Rave: Just kissed a gorgeous, cool, funny girl that I like quite a bit for the first time. Good end to a good first date. Rave: Gonna be seeing her again for the next few days. Rant: She's... moving to Afghanistan for a year in like a month. So I'm just setting myself up for failure. Rave: I think we can just enjoy ourselves until then.
RANT: Juvie probation is out with us on our little gang operation. Last night we were searching the room of a 14 year old girl and she needed to give a piss test for drugs. One of the POs found a packet of pills and as my supervisor was googling what it was, the girl says "Oh, that's the pill I take right before sex and it kills the sperm." I said "You mean the pill?" She replies, "No, this is instant, you don't need to take it every day." The pills turned out to be some kind of fungal killer. Her boyfriend (that's about to be picked up for stat rape, since he's 19) told her the pills were for killing sperm. I don't know what's sadder or more disturbing - the fact that she's sleeping around and she's only 14 or the ignorance about contraception. I weep for the future. RANT: We were searching for one of my gangbangers that has an active warrant in a bad area. An hour after we left someone was shot and killed in a gang related shooting.
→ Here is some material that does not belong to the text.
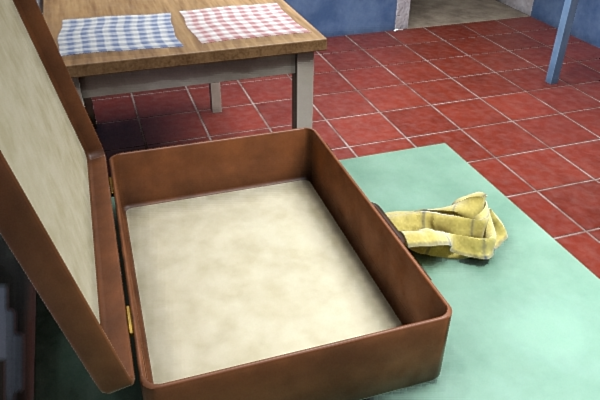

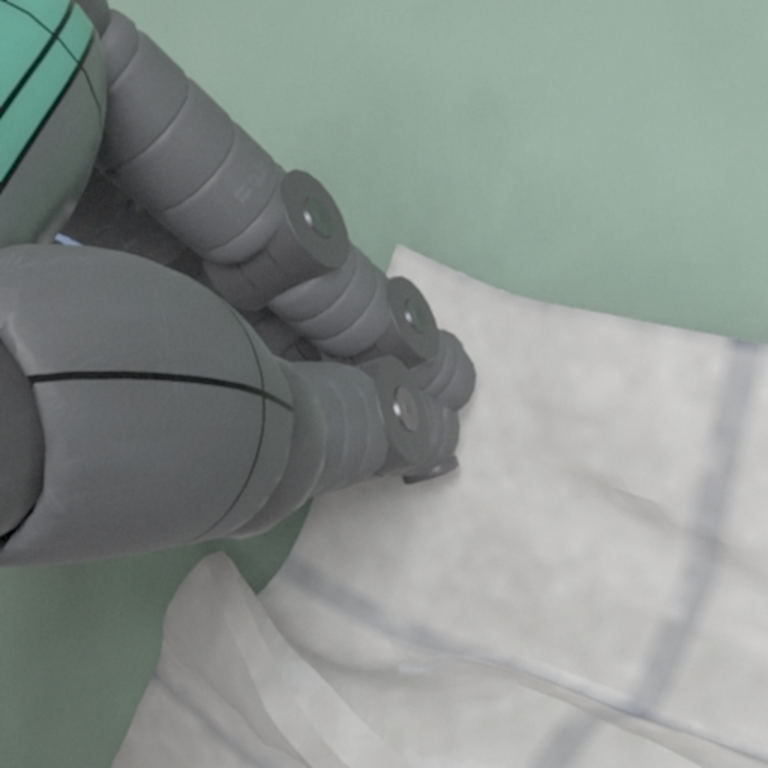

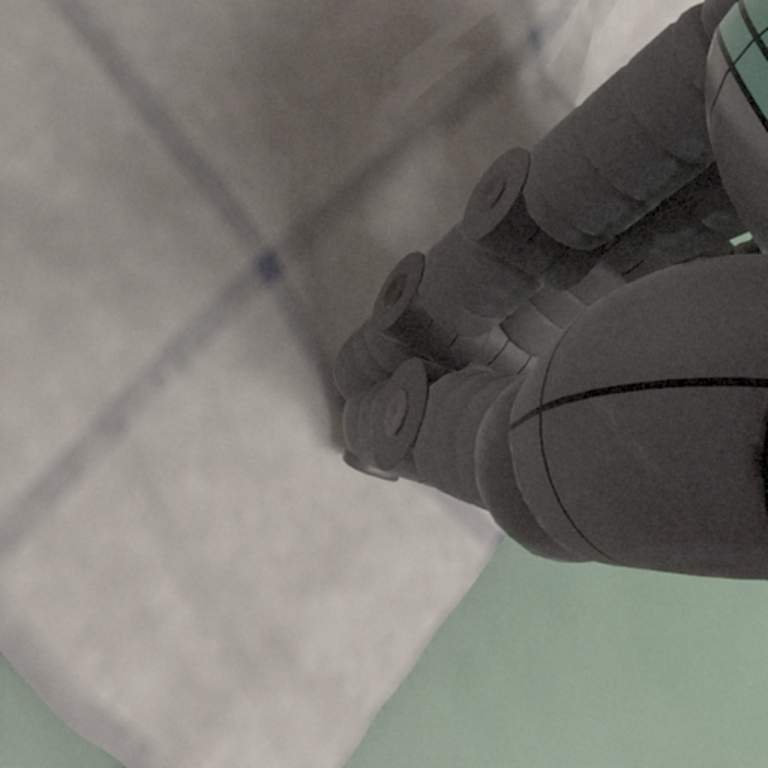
The victim isn't on my caseload but I'm now a bit nervous one of the 3 suspects is. And if he is, there will be hell to pay for me.
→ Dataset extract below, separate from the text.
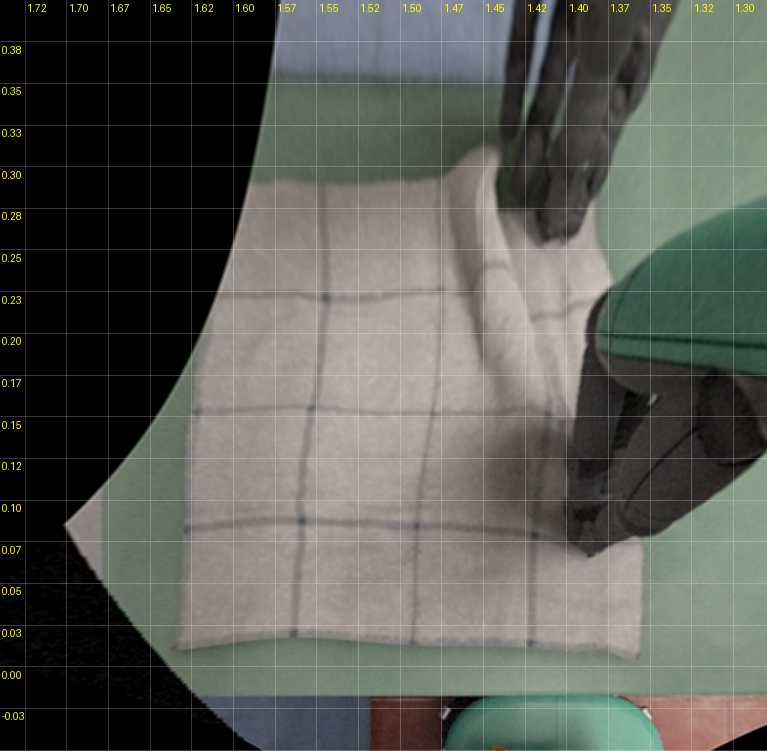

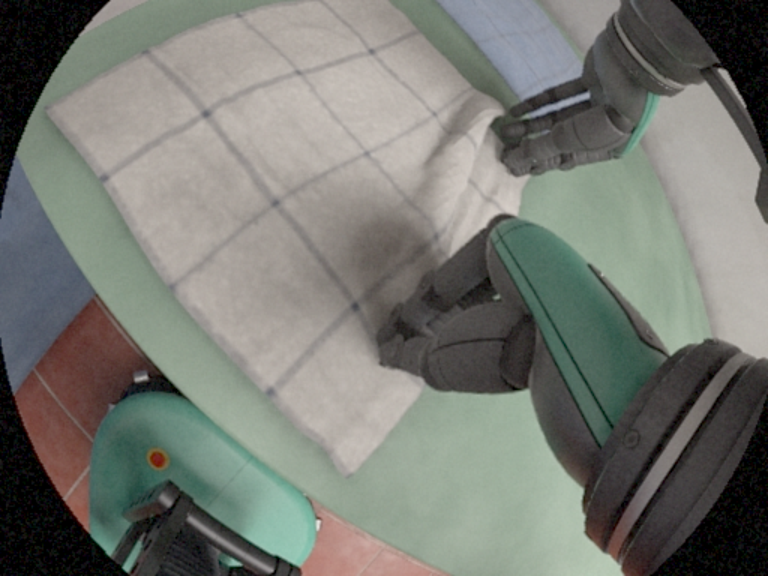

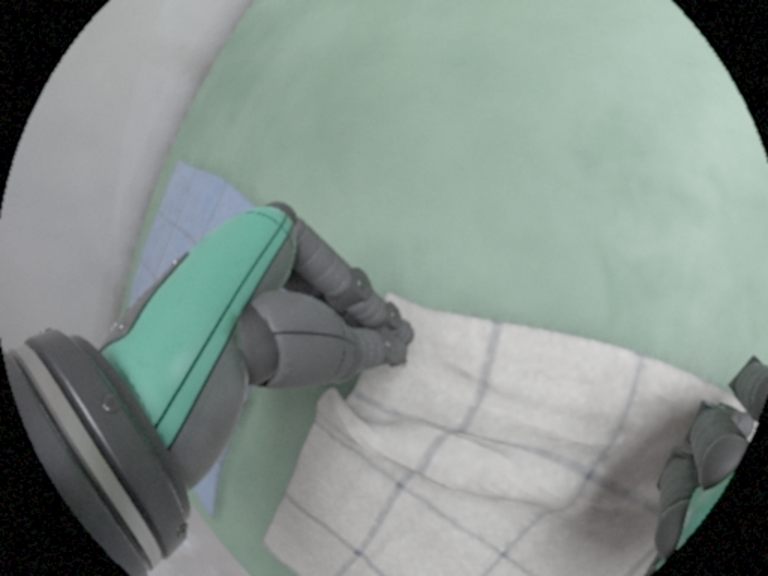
RANT: My dad died last week. He was only 70. He had heart valve replacement surgery and after a week of recovery he was scheduled to come home. On the morning we were supposed to bring him home, the hospital called and said his blood pressure had dropped and they were moving him back to ICU. We rushed up there but he was gone when we got there. He hadn't ever done anything spectacular in his life, but he was a good man and loved his family. A very surprising number of people came out for his funeral. I never realized how many people liked and respected him; he was just my dad to me, which is all I ever needed. The only thing he would ever say he wanted at his funeral was to have the Marine Corps hymn played. My mom resisted the idea a little bit, but I made damn sure it happened, and it was beautiful. Semper Fi, Marine.
Rave: I had a different Clinical Instructor today because mine was sick. She was awesome, and I loved her style. The difference between the two is like night and day. The regular one gives me the most pointlessly trivial feedback, and isn't the best at communicating. The one I had today asked me TONS of questions. She wanted to know the reason behind every decision I made and gave constructive criticism. I felt like I was actually being challenged and actively using logic and critical thinking to diagnose and treat. I know I'd learn so much more if I had this CI regularly. Boo.
Rave: Just got a $60 shirt from Banana Republic for $28 and free shipping. Rant: I realized a little while after I checked out that I had a $10 off discount too. Little victories, I guess.
RANT: I am sick. Fuck. RANT: I watched "Splice" last night, and the combination of how fucked up that movie is and my fever resulted in some crazy, bizarre dreams. Anyone seen this movie? It would have been perfect for the short plot summaries thread we had recently... Splice: Man and woman scientist couple create new human-ish organism by combining DNA from various animals. Man scientist has sex with it.